The centromere DNA locus on a eukaryotic chromosome facilitates faithful chromosome segregation. Despite performing such a conserved function, centromere DNA sequence as well as the organization of sequence elements is rapidly evolving in all forms of eukaryotes. The driving force that facilitates centromere evolution remains an enigma. Here, we studied the evolution of centromeres in closely related species in the fungal phylum of Basidiomycota. Using ChIP-seq analysis of conserved inner kinetochore proteins, we identified centromeres in three closely related Cryptococcus species: two of which are RNAi-proficient, while the other lost functional RNAi. We find that the centromeres in the RNAi-deficient species are significantly shorter than those of the two RNAi-proficient species. While centromeres are LTR retrotransposon-rich in all cases, the RNAi-deficient species lost all full-length retroelements from its centromeres. In addition, centromeres in RNAi-proficient species are associated with a significantly higher level of cytosine DNA modifications compared with those of RNAi-deficient species. Furthermore, when an RNAi-proficient Cryptococcus species and its RNAi-deficient mutants were passaged under similar conditions, the centromere length was found to be occasionally shortened in RNAi mutants. In silico analysis of predicted centromeres in a group of closely related Ustilago species, also belonging to the Basidiomycota, were found to have undergone a similar transition in the centromere length in an RNAi-dependent fashion. Based on the correlation found in two independent basidiomycetous species complexes, we present evidence suggesting that the loss of RNAi and cytosine DNA methylation triggered transposon attrition, which resulted in shortening of centromere length during evolution.

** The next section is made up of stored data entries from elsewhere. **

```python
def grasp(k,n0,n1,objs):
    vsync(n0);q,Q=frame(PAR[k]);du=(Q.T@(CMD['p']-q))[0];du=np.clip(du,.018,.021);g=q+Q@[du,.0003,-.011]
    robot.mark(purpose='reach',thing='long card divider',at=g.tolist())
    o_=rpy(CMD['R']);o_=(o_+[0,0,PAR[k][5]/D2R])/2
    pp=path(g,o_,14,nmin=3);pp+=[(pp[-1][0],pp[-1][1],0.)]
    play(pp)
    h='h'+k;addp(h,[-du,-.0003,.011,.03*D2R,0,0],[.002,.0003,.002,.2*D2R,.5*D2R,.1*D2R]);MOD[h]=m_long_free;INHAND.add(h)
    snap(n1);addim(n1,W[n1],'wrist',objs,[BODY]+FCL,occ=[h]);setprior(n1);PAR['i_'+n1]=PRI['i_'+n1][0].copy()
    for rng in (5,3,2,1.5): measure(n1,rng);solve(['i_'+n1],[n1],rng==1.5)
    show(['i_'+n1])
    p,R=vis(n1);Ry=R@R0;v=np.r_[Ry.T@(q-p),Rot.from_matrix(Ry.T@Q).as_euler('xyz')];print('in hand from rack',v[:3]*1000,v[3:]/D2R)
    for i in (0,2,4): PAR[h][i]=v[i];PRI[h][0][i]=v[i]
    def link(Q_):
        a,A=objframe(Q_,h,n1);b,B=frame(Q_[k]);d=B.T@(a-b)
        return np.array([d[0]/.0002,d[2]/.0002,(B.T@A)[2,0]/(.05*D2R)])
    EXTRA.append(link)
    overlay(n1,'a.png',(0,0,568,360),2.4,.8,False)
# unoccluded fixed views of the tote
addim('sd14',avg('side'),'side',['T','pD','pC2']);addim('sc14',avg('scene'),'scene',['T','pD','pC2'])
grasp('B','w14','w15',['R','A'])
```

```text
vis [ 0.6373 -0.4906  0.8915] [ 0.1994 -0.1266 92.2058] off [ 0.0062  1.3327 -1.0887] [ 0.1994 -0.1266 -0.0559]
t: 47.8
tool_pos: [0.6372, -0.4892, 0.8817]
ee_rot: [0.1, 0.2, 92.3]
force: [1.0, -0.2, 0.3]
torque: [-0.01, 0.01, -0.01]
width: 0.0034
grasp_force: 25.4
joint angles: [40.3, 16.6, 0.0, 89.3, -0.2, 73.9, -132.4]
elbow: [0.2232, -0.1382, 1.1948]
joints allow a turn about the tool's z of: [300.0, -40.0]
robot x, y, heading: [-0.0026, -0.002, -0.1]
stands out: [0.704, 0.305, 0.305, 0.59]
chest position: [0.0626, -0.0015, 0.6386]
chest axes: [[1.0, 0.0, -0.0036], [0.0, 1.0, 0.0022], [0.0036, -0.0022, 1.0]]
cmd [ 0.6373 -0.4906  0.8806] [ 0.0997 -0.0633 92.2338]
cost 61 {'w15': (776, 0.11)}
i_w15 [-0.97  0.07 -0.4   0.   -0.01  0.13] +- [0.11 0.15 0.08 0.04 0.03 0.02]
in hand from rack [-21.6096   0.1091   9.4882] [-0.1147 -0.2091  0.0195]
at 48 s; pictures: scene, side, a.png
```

真核染色体上的着丝粒DNA基因座有助于忠实的染色体分离。尽管执行这种保守功能，着丝粒DNA序列以及序列元件的组织在所有形式的真核生物中迅速发展。促进着丝粒进化的驱动力仍然是一个谜。在这里，我们研究了担子菌真菌门中紧密相关物种中着丝粒的进化。使用保守内动粒蛋白的ChIP-seq分析，我们在三个密切相关的隐球菌中鉴定了着丝粒物种：其中两个是RNAi熟练的，而另一个则失去了功能性RNAi。我们发现，RNAi缺陷物种中的着丝粒比两个RNAi缺陷物种中的着丝粒短得多。尽管在所有情况下着丝粒都富含LTR反转录转座子，但RNAi缺陷型物种却失去了着丝粒的所有全长反转录元件。此外，与RNAi缺陷物种相比，RNAi优势物种中的着丝粒与胞嘧啶DNA修饰水平显着更高。此外，当在相似的条件下传代RNAi优势的隐球菌种及其RNAi缺陷的突变体时，发现RNAi突变体的着丝粒长度有时会缩短。对一组密切相关的预测着丝粒进行计算机分析发现乌斯梯亚戈属菌也属于担子菌属，其着丝粒长度以RNAi依赖性方式经历了类似的转变。基于在两个独立的担子菌物种复合物中发现的相关性，我们目前的证据表明RNAi和胞嘧啶DNA甲基化的丧失触发了转座子的损耗，从而导致进化过程中着丝粒长度的缩短。